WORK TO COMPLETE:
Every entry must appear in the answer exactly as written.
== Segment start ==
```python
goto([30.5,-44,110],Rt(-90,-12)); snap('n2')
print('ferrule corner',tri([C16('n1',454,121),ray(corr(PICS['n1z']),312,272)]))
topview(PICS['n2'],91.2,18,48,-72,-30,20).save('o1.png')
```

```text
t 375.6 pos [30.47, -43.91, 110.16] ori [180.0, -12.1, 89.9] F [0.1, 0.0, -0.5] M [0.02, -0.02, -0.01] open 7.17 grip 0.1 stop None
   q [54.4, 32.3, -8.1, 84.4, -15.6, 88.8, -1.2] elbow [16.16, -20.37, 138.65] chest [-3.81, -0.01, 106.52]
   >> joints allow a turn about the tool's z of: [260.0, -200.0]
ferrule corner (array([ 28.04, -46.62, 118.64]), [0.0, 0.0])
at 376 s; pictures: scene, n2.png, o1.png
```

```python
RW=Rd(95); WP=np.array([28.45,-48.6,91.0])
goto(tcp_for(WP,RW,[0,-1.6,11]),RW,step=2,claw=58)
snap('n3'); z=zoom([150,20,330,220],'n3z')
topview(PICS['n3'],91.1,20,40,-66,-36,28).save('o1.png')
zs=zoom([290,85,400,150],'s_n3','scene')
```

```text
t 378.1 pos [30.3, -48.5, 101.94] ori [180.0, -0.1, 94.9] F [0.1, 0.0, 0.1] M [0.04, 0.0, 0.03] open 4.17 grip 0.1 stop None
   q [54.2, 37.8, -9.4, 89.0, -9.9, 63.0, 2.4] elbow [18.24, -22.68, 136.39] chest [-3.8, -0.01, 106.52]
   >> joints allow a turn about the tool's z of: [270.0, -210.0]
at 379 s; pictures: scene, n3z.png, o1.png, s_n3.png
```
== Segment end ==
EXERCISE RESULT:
```python
goto([30.5,-44,110],Rt(-90,-12)); snap('n2')
print('ferrule corner',tri([C16('n1',454,121),ray(corr(PICS['n1z']),312,272)]))
topview(PICS['n2'],91.2,18,48,-72,-30,20).save('o1.png')
```

```text
t 375.6 pos [30.47, -43.91, 110.16] ori [180.0, -12.1, 89.9] F [0.1, 0.0, -0.5] M [0.02, -0.02, -0.01] open 7.17 grip 0.1 stop None
   q [54.4, 32.3, -8.1, 84.4, -15.6, 88.8, -1.2] elbow [16.16, -20.37, 138.65] chest [-3.81, -0.01, 106.52]
   >> joints allow a turn about the tool's z of: [260.0, -200.0]
ferrule corner (array([ 28.04, -46.62, 118.64]), [0.0, 0.0])
at 376 s; pictures: scene, n2.png, o1.png
```

```python
RW=Rd(95); WP=np.array([28.45,-48.6,91.0])
goto(tcp_for(WP,RW,[0,-1.6,11]),RW,step=2,claw=58)
snap('n3'); z=zoom([150,20,330,220],'n3z')
topview(PICS['n3'],91.1,20,40,-66,-36,28).save('o1.png')
zs=zoom([290,85,400,150],'s_n3','scene')
```

```text
t 378.1 pos [30.3, -48.5, 101.94] ori [180.0, -0.1, 94.9] F [0.1, 0.0, 0.1] M [0.04, 0.0, 0.03] open 4.17 grip 0.1 stop None
   q [54.2, 37.8, -9.4, 89.0, -9.9, 63.0, 2.4] elbow [18.24, -22.68, 136.39] chest [-3.8, -0.01, 106.52]
   >> joints allow a turn about the tool's z of: [270.0, -210.0]
at 379 s; pictures: scene, n3z.png, o1.png, s_n3.png
```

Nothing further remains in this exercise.